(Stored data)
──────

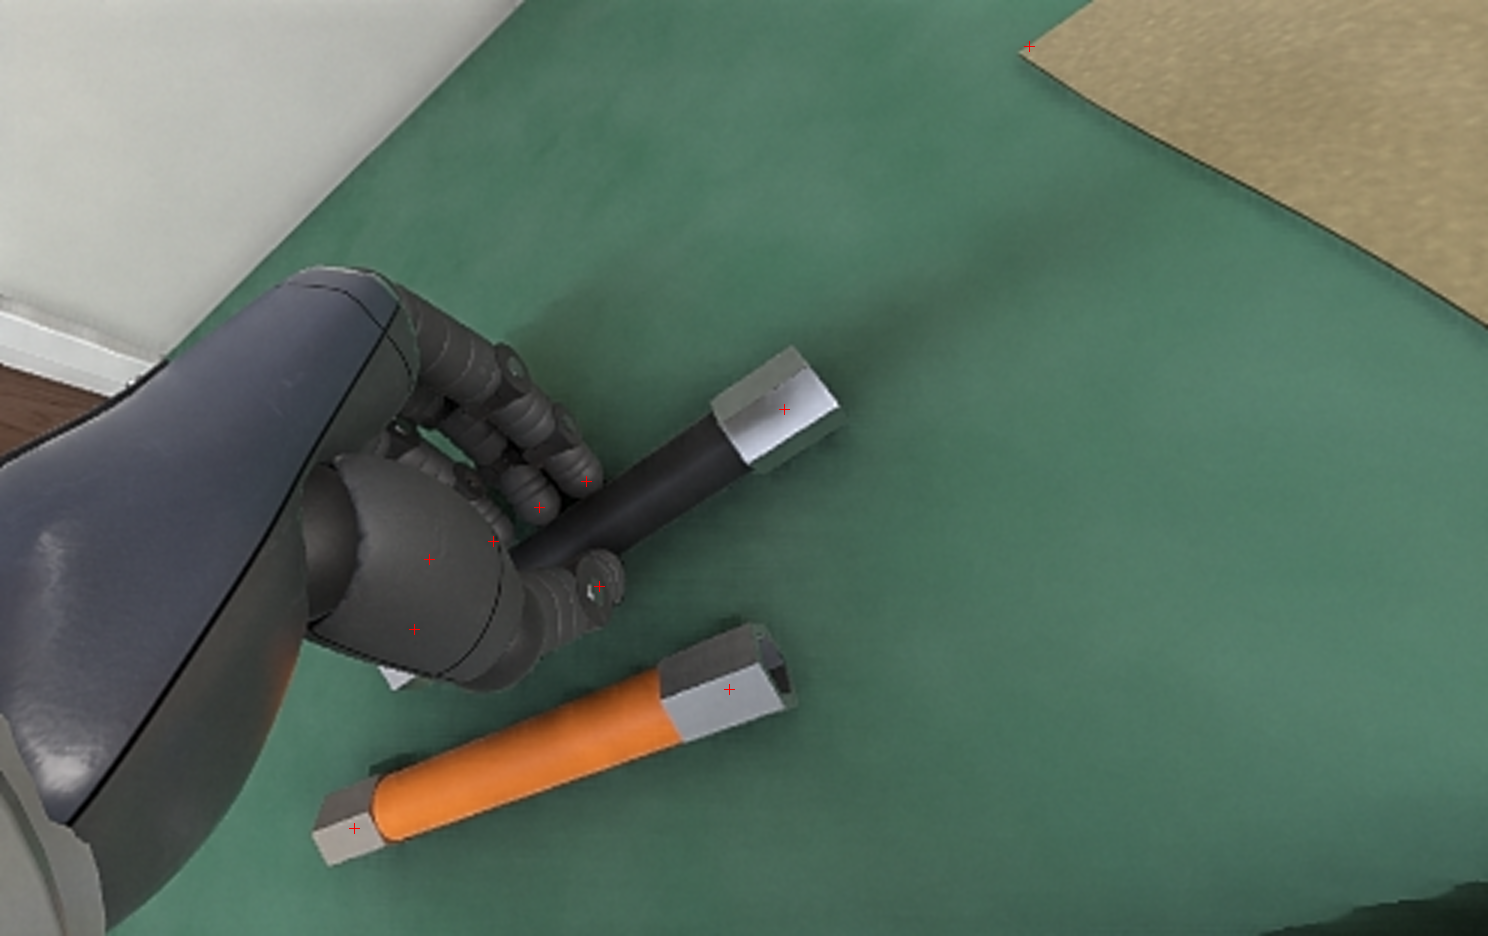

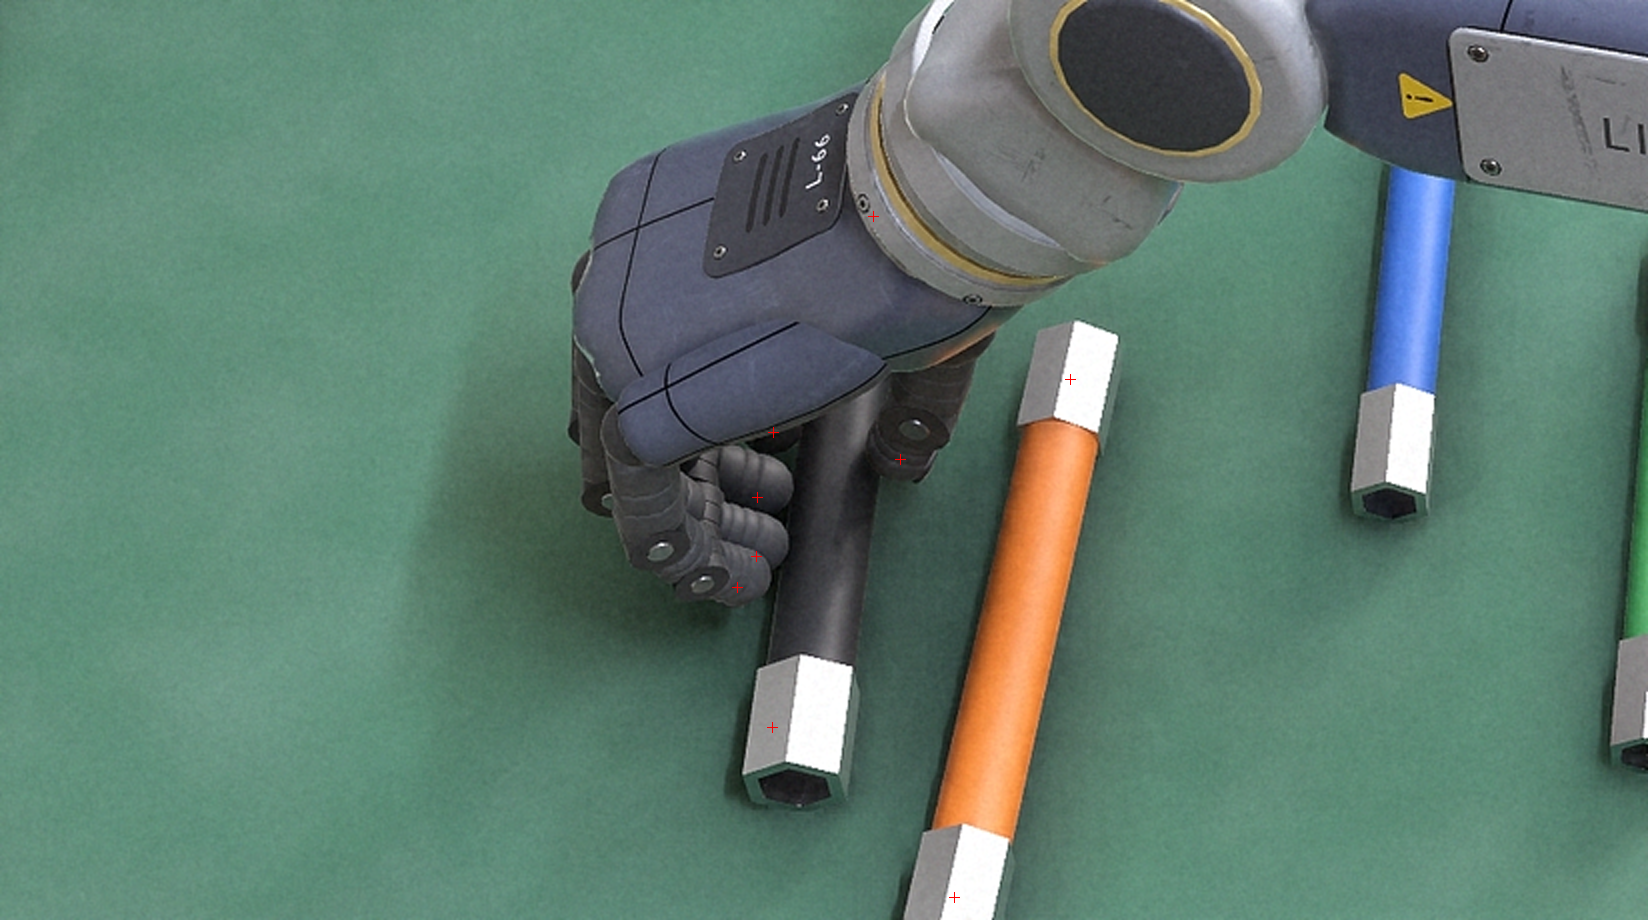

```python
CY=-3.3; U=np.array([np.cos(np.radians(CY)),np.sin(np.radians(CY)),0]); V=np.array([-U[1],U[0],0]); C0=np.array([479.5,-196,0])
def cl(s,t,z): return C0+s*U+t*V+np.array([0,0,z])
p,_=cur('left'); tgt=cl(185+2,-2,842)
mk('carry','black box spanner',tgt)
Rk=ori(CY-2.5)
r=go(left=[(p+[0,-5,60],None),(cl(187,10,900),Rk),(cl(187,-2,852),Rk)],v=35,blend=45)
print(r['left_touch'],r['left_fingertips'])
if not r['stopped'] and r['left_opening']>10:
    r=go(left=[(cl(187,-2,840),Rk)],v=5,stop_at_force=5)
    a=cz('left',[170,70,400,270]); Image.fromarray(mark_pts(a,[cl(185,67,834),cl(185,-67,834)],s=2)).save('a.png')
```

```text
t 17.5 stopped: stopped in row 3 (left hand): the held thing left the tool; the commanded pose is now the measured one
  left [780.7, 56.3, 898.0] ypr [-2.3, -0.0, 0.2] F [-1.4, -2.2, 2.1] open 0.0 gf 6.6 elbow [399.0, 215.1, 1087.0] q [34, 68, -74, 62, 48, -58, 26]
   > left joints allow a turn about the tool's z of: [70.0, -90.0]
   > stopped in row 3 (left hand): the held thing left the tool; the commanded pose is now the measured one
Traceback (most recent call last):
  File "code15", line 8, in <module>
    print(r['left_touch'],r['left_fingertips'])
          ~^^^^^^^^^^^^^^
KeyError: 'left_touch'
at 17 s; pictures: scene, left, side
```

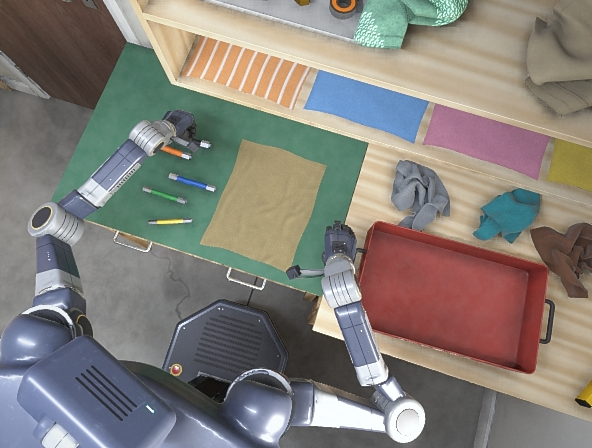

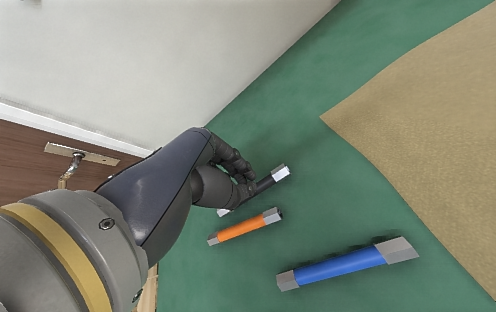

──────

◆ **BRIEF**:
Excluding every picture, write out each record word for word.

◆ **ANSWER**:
```python
CY=-3.3; U=np.array([np.cos(np.radians(CY)),np.sin(np.radians(CY)),0]); V=np.array([-U[1],U[0],0]); C0=np.array([479.5,-196,0])
def cl(s,t,z): return C0+s*U+t*V+np.array([0,0,z])
p,_=cur('left'); tgt=cl(185+2,-2,842)
mk('carry','black box spanner',tgt)
Rk=ori(CY-2.5)
r=go(left=[(p+[0,-5,60],None),(cl(187,10,900),Rk),(cl(187,-2,852),Rk)],v=35,blend=45)
print(r['left_touch'],r['left_fingertips'])
if not r['stopped'] and r['left_opening']>10:
    r=go(left=[(cl(187,-2,840),Rk)],v=5,stop_at_force=5)
    a=cz('left',[170,70,400,270]); Image.fromarray(mark_pts(a,[cl(185,67,834),cl(185,-67,834)],s=2)).save('a.png')
```

```text
t 17.5 stopped: stopped in row 3 (left hand): the held thing left the tool; the commanded pose is now the measured one
  left [780.7, 56.3, 898.0] ypr [-2.3, -0.0, 0.2] F [-1.4, -2.2, 2.1] open 0.0 gf 6.6 elbow [399.0, 215.1, 1087.0] q [34, 68, -74, 62, 48, -58, 26]
   > left joints allow a turn about the tool's z of: [70.0, -90.0]
   > stopped in row 3 (left hand): the held thing left the tool; the commanded pose is now the measured one
Traceback (most recent call last):
  File "code15", line 8, in <module>
    print(r['left_touch'],r['left_fingertips'])
          ~^^^^^^^^^^^^^^
KeyError: 'left_touch'
at 17 s; pictures: scene, left, side
```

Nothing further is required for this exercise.